Questions Raised about Auditor Independence
July 26, 1999
Shareholders of four Fidelity funds are being asked to reconsider approval of PricewaterhouseCoopers of New York as the funds' independent auditor in light of new revelations that raise questions about the independence of the accounting firm in its role as auditor to the funds.
Investors of the Fidelity Balanced Fund, Fidelity Global Balanced Fund, Fidelity Low-Priced Stock Fund and Fidelity Puritan Trust were originally asked to ratify reappointment of PricewaterhouseCoopers as auditor to the four funds at a shareholder meeting on July 14th. But voting on the auditor's appointment was postponed by the Boston-based fund company when Fidelity executives and members of the board of directors were informed of the results of an internal PwC review that revealed a potential conflict of interest.
According to a revised proxy statement filed by Fidelity on July 15, a manager within the consulting unit of PwC's Boston office owned shares of the Fidelity Puritan Trust. Although the manager was employed within the consulting unit of PwC and had no direct ties to the firm's fund auditing business, SEC regulations as well as accounting standards prohibit partners, certain officers and managers of audit firms from owning shares in companies to which the firm serves as independent auditor. These regulations and standards exist to assure the objectivity of the auditing firm, say industry accountants.
Sometime after May 17, 1999, the date Fidelity mailed its original proxy statement and ballot to fund shareholders, Fidelity officers and board members were informed by PwC of the apparent conflict, according to Fidelity spokesperson Anne Crowley.

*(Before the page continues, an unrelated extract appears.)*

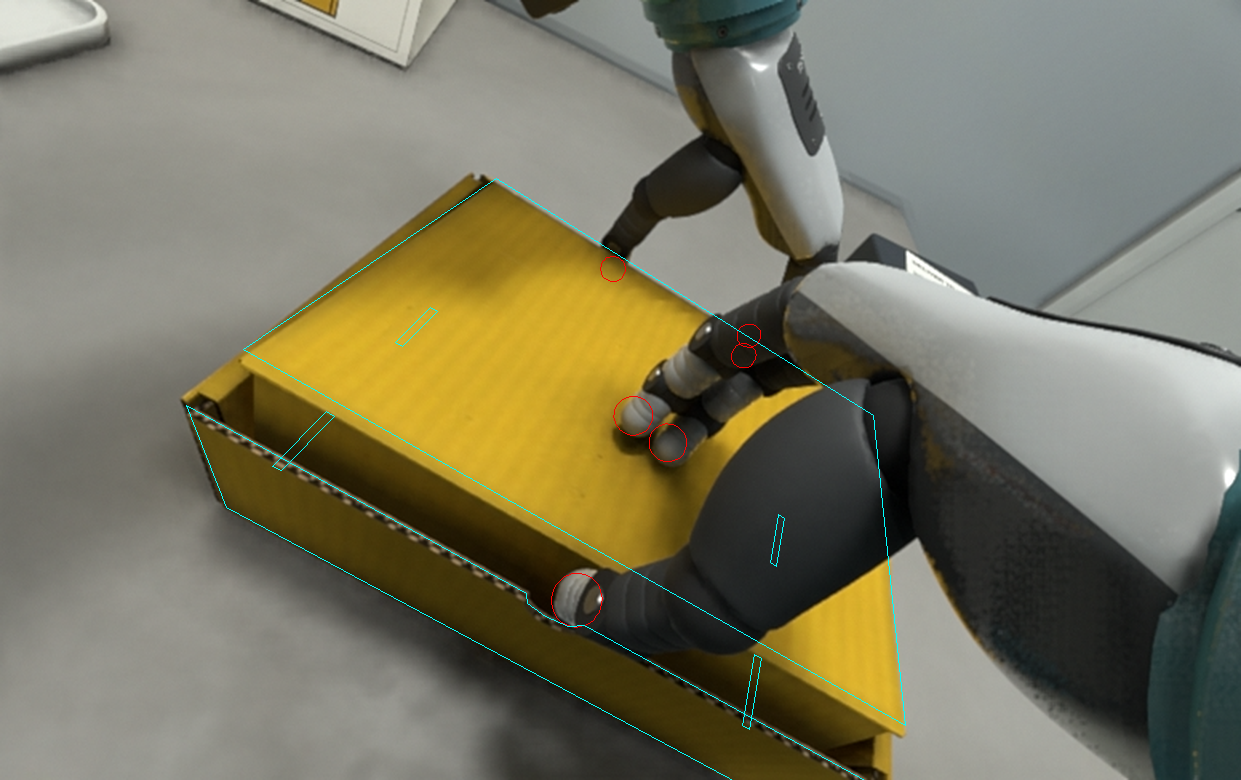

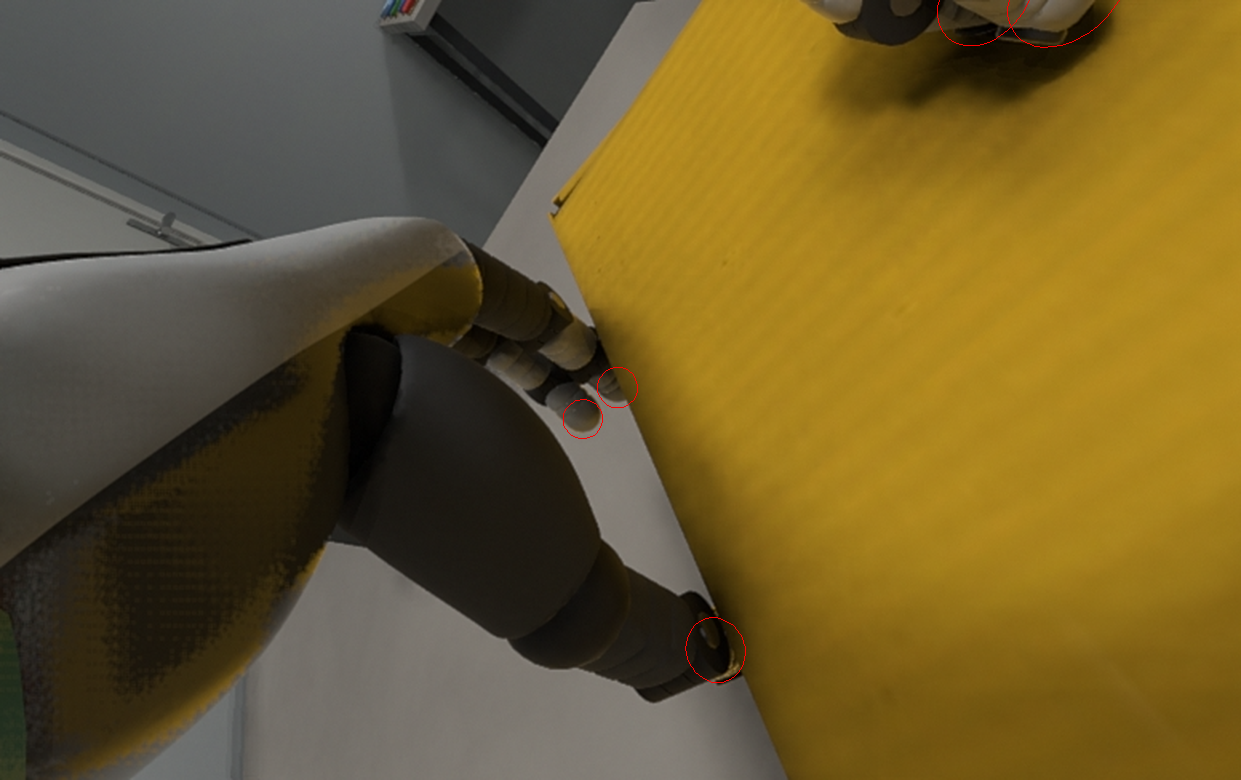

"That holding was inconsistent with the standards for accountant independence," said Crowley. The accounting firm's review also revealed that other PwC employees had at some time held shares in each of the three other Fidelity funds but no longer did so. A PricewaterhouseCoopers' spokesperson declined to comment on the matter.
Though the PwC manager sold his shares of Fidelity Puritan on June 15, 1999, Fidelity felt it was in the best interest of shareholders to disregard the first vote approving the funds' auditor and give shareholders, provided with the new information, a chance to recast their votes. The Fidelity shareholder vote is now scheduled for August 6th.
Auditor independence has become a pressing issue for the accounting industry in general and for PricewaterhouseCoopers in particular. In January, PwC reached a settlement with the SEC in a case regarding its independence without admitting or denying wrongdoing. The SEC charged that PwC had violated SEC rules regarding auditor independence in more than 70 instances in which employees and even the firm's pension fund had invested in the securities of various PwC audit clients. In settling the charges, PwC agreed to several conditions including hiring an independent person to investigate potential conflicts. It also agreed to establish a database of audit clients and the infrastructure necessary to prevent PwC employees from investing in shares of those clients. The SEC also mandated PwC pay $2.5 million to fund the establishment of an accounting industry auditor independence education program.
PwC is not the only fund auditing firm under scrutiny regarding the auditing of Fidelity's mutual funds. In March, Deloitte & Touche reached an agreement with the SEC regarding the firm's becoming independent auditor for 56 of Fidelity's 243 funds. (MFMN 4/5/99) According to the agreement reached with regulators, certain key Deloitte personnel were required to shift directly- held assets out of those Fidelity funds for which Deloitte was to become auditor.